Dominando os lunges estáticos: guia passo a passo e benefícios
Os lunges estáticos são um exercício simples de peso corporal projetado para atingir a parte inferior do corpo. Este exercício ajuda a fortalecer os músculos da parte inferior do corpo, incluindo glúteos e isquiotibiais, e também melhora a força e a estabilidade do núcleo.
O exercício de estocada estática é um movimento amigável para iniciantes, pois não requer que seus pés se movam. Em vez disso, você permanece no mesmo local durante todo o exercício, mas precisa trocar as pernas após cada repetição.
Músculos trabalhados durante a estocada estática
A estocada estática ativa diferentes músculos ao mesmo tempo. Alguns dos principais músculos visados são:
- isquiotibiais
- bezerros
- quadríceps
- glúteos
Além dos músculos da parte inferior do corpo, a estocada estática também visa os músculos da parte inferior das costas e do núcleo .
Como realizar estocadas estáticas?
Instruções passo a passo:
Etapa 1: fique em uma posição de postura dividida com o pé direito pelo menos 2 a 3 pés à frente do pé esquerdo. Pressione o pé direito firmemente no chão para criar uma posição estável e equilibrada. Certifique-se de que sua postura seja alta, as costas retas e os joelhos ligeiramente dobrados. Mantenha uma posição neutra de cabeça e pescoço.
Etapa 2: coloque as mãos na cintura ou segure um haltere em cada mão ao seu lado. Mantenha os músculos centrais envolvidos e inicie o movimento.
Passo 3: Inicie o movimento descendente dobrando o joelho direito, quadris e tornozelo enquanto permite que o joelho esquerdo se dobre simultaneamente em direção ao chão. Abaixe-se em uma estocada até que a perna direita e o joelho estejam dobrados em 90 graus. Depois de abaixar, faça uma pausa na parte inferior por um segundo.
Etapa 4: para iniciar o movimento ascendente, pressione o pé direito no chão e comece a ficar de pé lentamente. Certifique-se de manter o peito alto e contraia os glúteos ao se levantar. Estique os joelhos e retorne à posição inicial.
Passo 5: Repita o exercício para o número desejado de repetições.
Se você estiver fazendo este exercício com pesos, comece usando um peso leve que você possa controlar facilmente por pelo menos duas séries de 8 a 10 repetições de cada lado. Além disso, escolha um peso que não prejudique sua forma. Se você é um iniciante, porém, não use pesos e suba gradualmente.
Para aproveitar ao máximo os avanços estáticos e evitar lesões, considere as seguintes dicas:
- Certifique-se de ter uma postura confortável. O movimento não deve ser desconfortável ou doloroso.
- Os joelhos devem estar devidamente dobrados e os quadris devem estar voltados para a frente o tempo todo.
- Para intensificar o movimento, tente segurar um haltere ou kettlebell em cada mão, mas pule se você for iniciante.
Quais são os benefícios dos lunges estáticos?
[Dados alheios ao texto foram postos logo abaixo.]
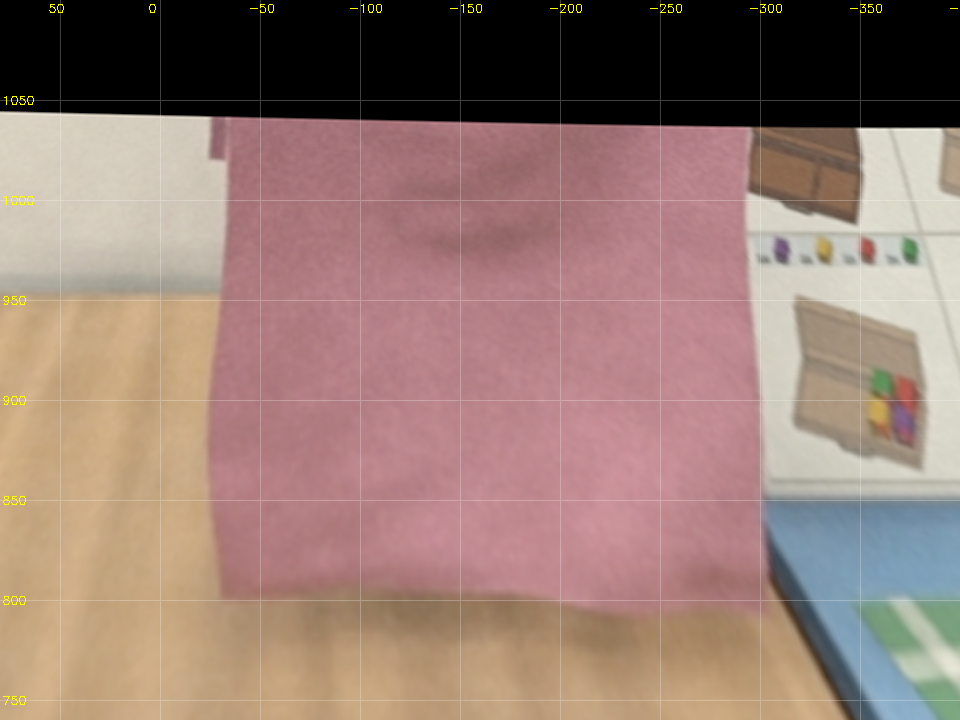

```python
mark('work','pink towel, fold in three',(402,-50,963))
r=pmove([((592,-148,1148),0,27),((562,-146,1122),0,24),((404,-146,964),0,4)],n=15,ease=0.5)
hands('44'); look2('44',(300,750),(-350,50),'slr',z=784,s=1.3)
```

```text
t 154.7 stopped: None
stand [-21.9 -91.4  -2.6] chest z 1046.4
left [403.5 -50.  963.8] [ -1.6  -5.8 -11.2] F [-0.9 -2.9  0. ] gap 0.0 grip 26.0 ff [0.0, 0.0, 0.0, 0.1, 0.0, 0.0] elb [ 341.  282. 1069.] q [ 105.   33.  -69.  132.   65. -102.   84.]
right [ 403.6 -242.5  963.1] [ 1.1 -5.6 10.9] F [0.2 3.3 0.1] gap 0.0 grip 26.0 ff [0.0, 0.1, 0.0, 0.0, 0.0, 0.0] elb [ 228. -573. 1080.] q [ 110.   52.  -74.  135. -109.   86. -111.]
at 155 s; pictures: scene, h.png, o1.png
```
Adicionar o exercício de estocada estática à sua rotina regular de exercícios é uma maneira eficiente de fortalecer os músculos da parte inferior do corpo.
Praticá-lo de forma consistente certamente ajudará você a desenvolver pernas mais fortes, fortalecendo os principais músculos, incluindo isquiotibiais, panturrilhas, quadríceps e glúteos. Além disso, também o ajudará a realizar outras variações de afundo , como caminhadas e afundos laterais , com facilidade.
Com absolutamente nenhuma necessidade de ferramentas de exercício, a estocada estática também é um incrível treino de perna em casa . Não apenas em casa, mas este exercício fácil pode ser feito em qualquer lugar.
A amplitude de movimento usada neste exercício ativa os músculos do núcleo e da região lombar e ajuda a melhorar a postura, o equilíbrio e a coordenação.
Adicionando estocadas estáticas à sua rotina de exercícios
Os lunges estáticos podem ser incorporados à sua rotina de exercícios de várias maneiras. Você pode fazer este exercício como um movimento individual da parte inferior do corpo ou combiná-lo com outros exercícios para criar uma parte inferior do corpo completa ou uma rotina de treinamento de força de corpo inteiro . Você também pode usar o exercício de estocada estática em sua rotina de aquecimento ou adicioná-lo ao seu dia de perna.